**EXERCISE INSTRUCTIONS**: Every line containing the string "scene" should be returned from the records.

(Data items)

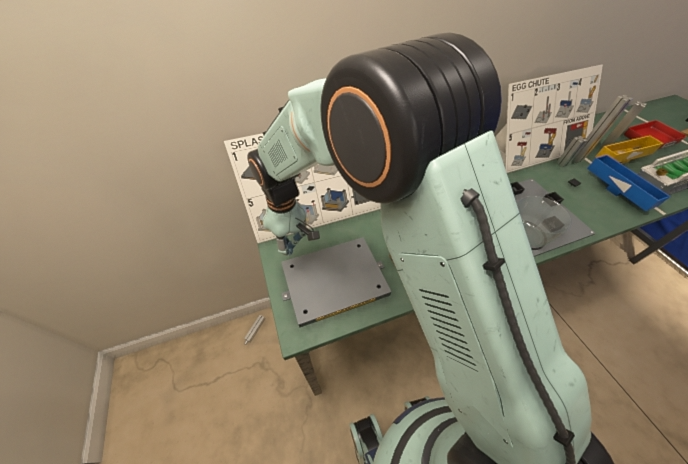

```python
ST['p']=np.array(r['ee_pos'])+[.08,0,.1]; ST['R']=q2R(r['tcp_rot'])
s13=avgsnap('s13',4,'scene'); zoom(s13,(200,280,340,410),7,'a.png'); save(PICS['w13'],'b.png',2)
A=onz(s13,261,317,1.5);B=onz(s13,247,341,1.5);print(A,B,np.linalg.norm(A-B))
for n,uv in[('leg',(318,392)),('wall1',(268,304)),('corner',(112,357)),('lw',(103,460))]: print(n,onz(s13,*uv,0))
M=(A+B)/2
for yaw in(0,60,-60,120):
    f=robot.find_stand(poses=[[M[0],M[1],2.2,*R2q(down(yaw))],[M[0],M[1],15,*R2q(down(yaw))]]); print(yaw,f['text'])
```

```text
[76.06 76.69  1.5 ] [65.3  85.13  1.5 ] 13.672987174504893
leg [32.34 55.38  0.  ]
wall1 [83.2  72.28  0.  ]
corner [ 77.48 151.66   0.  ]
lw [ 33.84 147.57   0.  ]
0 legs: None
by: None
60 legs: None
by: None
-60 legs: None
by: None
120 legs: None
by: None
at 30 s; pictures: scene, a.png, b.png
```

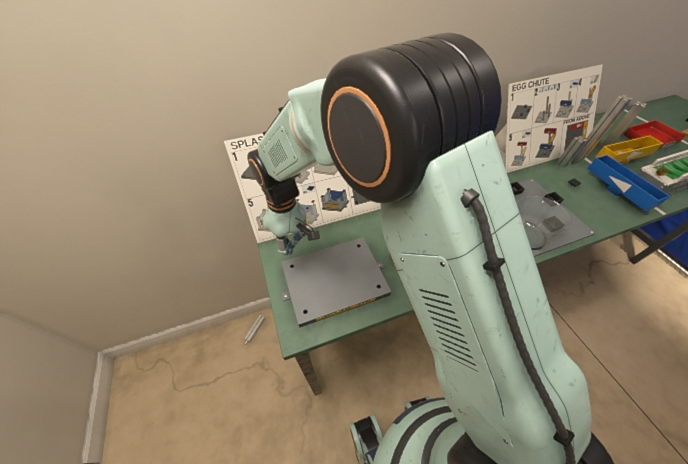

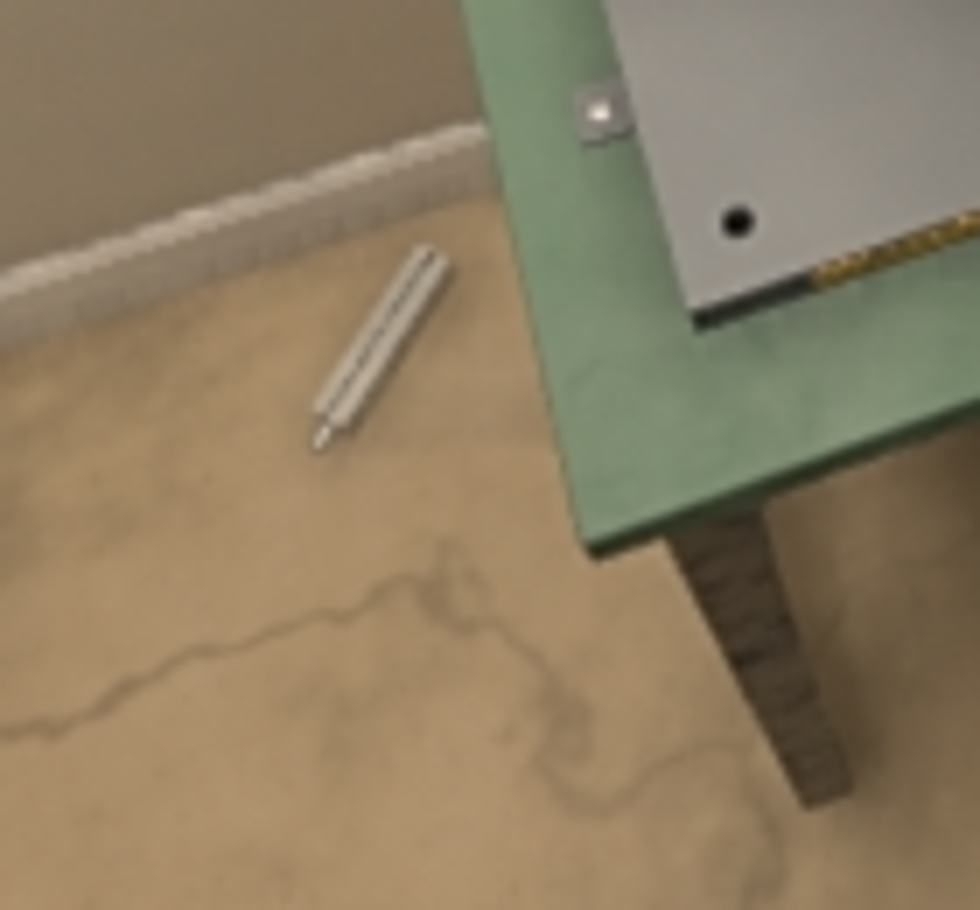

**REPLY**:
s13=avgsnap('s13',4,'scene'); zoom(s13,(200,280,340,410),7,'a.png'); save(PICS['w13'],'b.png',2)
at 30 s; pictures: scene, a.png, b.png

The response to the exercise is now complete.